大阪取引所(OSE)の短期金利先物であるTONA3か月金利先物の利用が拡大している。背景には日銀のマイナス金利解除と今後の金融政策変更期待がある。また、3月に金利スワップとのクロスマージンを実現させるなど利便性向上に向けた施策を続けていることも功を奏して、市場に参入する投資家層がますます増加・多様化しており、国内外の機関投資家がヘッジやスペキュレーションのために建玉を積み上げている。2024年の一日平均取引高は7,566枚であり、建玉残高は38,912枚まで右肩上がりで積みあがっている(2024年6月6日時点)。
TONA先物の清算値段から計算されるレートを、各限月で並べると以下のとおりとなる。
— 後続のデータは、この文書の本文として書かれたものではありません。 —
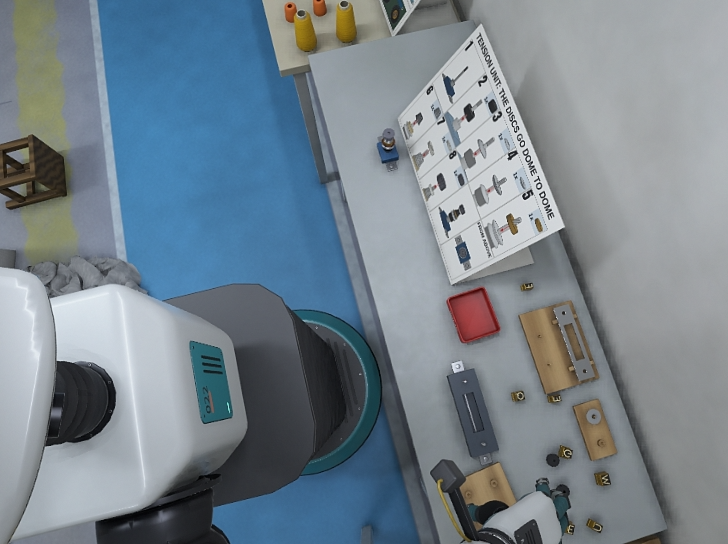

1年前や、今年の初めのまだマイナス金利政策が残っていた時期と比べると、カーブが大きくスティープ化している様子が見て取れる。
2024年6月限(金利参照期間は2024/6/19~9/17)と2024年12月限(金利参照期間は2024/12/18~2025/3/18)において、それぞれ建玉残高が1万単位を超えており、この限月の指す時期の金融政策に関する市場参加者の思惑が交錯した結果、取引増加につながったと推察される。
※TONA先物のレートは「100-清算値段」で計算した値を表示。
日本銀行はTONAを0~0.1%で推移するように促すと金融政策決定会合でアナウンスしており、直近の2024年3月限(金利参照期間は2024/3/20~2024/6/18)が示唆するTONA3カ月金利は,、上図のとおり0.0775%であり、0~0.1%のレンジ内にある一方、2024年6月限(金利参照期間は2024/6/19~9/17)以降の限月が示唆するTONA3カ月金利は0.1%を超えており、限月によって差はあれど市場では利上げを一定程度織り込んでいるとみられる。
このようにTONA先物の値を見ることで、市場の織り込む短期金利の先行きを見通すことを助けるツールとして活用することができる。こうした価格発見機能の提供に加えて、円金利のリスク管理手段としての役割をより一層果たしていくべく、大阪取引所としては、今後も市場の利便性向上を行うとともに、流動性の向上を目的に国内外の機関投資家のスムーズな参入をサポートしてく方針。